The Sacred Book of the Werewolf
- Author: Victor Pelevin
- Language: Russian
- Genre: Novel
- Publication date: 2004
- Publication place: Russia
- Published in English: 2008
- Media type: Print (Paperback)
- Pages: 336 pp
- ISBN: 0670019887

= The Sacred Book of the Werewolf =

Novel by Victor Pelevin

The Sacred Book of the Werewolf («Священная книга оборотня
») is a novel by Victor Pelevin first published in Russian in 2004 and 2008 in English.

This book is in the great Russian tradition of social satire running from Gogol through to Bulgakov, according to the journalists of The Guardian. In this satirical, erotic allegory of the post-Soviet and post-9/11 world, Victor Pelevin gives new meaning to the words "unreliable narrator", according to the journalists of The New York Times.

==Plot==
This novel is the story of a former fox-woman called A Huli. The female model she represents is one of the few in Pelevin's novels to escape her usual sarcastic irony. The narration is conducted from a feminine point of view, that of A Huli. Her feelings of love are described with tenderness. She is smarter and more sensitive than her male partners. The mystery of her attraction to Pelevin remains intact, despite the differences she presents in comparison to the heroines of her other novels.

The motif of the animal-woman is frequent in Pelevin's novels. The short stories in The Life of Insects and the present work The Sacred Book of the Werewolf are two examples.
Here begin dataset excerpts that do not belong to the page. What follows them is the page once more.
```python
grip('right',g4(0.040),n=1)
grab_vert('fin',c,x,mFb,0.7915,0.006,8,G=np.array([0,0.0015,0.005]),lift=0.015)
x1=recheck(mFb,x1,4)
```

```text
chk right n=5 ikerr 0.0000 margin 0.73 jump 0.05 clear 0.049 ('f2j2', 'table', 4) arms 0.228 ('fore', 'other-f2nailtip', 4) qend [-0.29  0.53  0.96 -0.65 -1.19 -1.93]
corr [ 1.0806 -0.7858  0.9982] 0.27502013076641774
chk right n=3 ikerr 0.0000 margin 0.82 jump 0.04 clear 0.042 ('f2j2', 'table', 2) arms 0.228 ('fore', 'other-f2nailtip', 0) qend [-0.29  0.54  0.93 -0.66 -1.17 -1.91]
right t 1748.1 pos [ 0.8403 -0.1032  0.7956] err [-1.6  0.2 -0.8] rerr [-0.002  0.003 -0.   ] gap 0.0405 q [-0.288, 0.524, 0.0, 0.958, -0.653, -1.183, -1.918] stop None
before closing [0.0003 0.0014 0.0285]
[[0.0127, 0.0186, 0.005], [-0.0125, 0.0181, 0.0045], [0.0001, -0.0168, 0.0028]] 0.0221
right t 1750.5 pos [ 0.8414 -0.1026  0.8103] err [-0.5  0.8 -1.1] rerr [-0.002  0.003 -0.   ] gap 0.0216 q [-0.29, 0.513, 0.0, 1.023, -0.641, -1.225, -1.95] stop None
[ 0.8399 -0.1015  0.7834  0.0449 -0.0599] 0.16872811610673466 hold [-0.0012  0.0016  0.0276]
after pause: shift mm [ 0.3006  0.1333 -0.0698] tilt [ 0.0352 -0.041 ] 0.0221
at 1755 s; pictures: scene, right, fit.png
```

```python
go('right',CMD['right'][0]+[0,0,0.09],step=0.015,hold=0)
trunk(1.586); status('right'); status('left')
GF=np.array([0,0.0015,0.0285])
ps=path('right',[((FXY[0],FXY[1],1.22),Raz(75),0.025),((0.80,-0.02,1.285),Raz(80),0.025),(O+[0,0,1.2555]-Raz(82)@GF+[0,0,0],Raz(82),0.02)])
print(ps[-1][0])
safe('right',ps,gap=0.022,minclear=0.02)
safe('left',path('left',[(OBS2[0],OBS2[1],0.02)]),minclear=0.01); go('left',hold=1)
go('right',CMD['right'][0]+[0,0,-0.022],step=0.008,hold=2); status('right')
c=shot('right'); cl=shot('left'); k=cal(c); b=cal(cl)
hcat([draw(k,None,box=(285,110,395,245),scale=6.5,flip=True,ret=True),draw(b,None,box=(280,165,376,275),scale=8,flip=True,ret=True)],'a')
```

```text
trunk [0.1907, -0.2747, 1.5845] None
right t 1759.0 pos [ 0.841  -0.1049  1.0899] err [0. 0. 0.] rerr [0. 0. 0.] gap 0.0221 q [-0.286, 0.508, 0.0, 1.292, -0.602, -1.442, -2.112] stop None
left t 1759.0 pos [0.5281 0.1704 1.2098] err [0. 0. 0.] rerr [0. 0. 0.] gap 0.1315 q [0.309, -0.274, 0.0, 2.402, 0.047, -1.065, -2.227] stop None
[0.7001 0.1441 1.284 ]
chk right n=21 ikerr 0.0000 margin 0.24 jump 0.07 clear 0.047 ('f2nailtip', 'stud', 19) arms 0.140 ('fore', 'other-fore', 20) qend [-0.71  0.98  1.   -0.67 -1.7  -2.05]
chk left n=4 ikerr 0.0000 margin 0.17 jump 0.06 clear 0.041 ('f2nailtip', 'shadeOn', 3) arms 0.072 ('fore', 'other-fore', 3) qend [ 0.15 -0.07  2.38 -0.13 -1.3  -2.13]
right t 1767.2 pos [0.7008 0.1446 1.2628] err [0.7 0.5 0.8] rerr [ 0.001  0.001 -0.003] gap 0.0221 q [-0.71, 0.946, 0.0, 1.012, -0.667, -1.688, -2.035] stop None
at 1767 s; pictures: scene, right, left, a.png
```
This motif does not devalue the gaze towards the woman but makes it more original. It also helps to translate the idea that woman is never what she appears at first sight, that she has a double nature, that she is a mystery. Pelevine likes in Buddhism and oriental mythologies the role of the female deities rivaling the male deities but possessing more power than the latter.

The fox-woman also evokes the Chinese mythology in which she is called Huli jing (in traditional Chinese: 狐狸精). In the traditional tales and legends of Japan she is called Kitsune.

In Pelevin's novel she is an immortal spirit who reincarnates into a luxury prostitute, in Moscow, in the 1990s, after the dissolution of the USSR. Always precise in his details, the writer lends both human female and animal features to his heroine. She wears stiletto heels, but gives free rein to her instincts as a hen-hunter. She is asexual, without a reproductive system. But her clients are deceived mainly because she manages to suggest, in the form of a hallucination, a sexual relationship that does not take place. She is of a rare beauty, because of her delicacy and the color of her hair, with very small breasts. But her main attribute is her red tail which can become more or less large in the same way as the phallus of a man, depending on the sexual hallucination to be provoked. At times during the story, we can see androgynous characteristics in her image, but it is rather, a superior form of human being that allows her to use her beauty to achieve a form of hyper sexuality. We can see the superman of which Nietzsche speaks, realized in a woman.

Victor Pelevin's most tender, simple and sad novel, devoid of acute relevance and therefore almost impervious to the current of time, is according to some literary critics the best love story in his oeuvre. The relationship of the main characters - a foxy werewolf named A Huli and a "werewolf in uniform," a young FSB general - unfolds against the backdrop of a pinching impoverishment of the Russian land, the collapse of the usual (though far from flawless) way of life. Lyrical and musical (not by chance that the first edition of the book in Russia was accompanied by a disc of music tracks played in the novel) and truly touching "Sacred Book of the Werewolf".

The feminine principle of wisdom, of the soul of the world takes the form here of the sexual energy on which A Huli feeds to live eternally.

== Soundtrack==
The first edition of the novel in Russia was accompanied by a disc with a soundtrack of songs, which throughout the book hears the main character of the novel A Huli.

1. 梦驼铃 meng tuo ling — Chinese song "Mantolin" (literally - Hearing camel bells in a dream).
2. Herminia — Filosofia.
3. Добрая ночь — Archdeacon Roman (Tamberg) and Priest Alexei Grachev (album "Sea of Life" (2002)).
4. Shocking Blue — I'll Follow the Sun.
5. Santocas — Valodia.
6. Sally Yeh — Lai Ming Bat Yiu Loi (/ Chinese Ghost Story 1).
7. Leslie Cheung — ? ( Chinese Ghost Story 2).
8. Carlos Puebla — Un nombre.
9. Trịnh Công Sơn — (Vũ Thanh Xuân).
10. Choir of All Saints, Honiara — Jisas Yu Holem Blong Mi.
11. Nat King Cole — Quizas, Quizas, Quizas.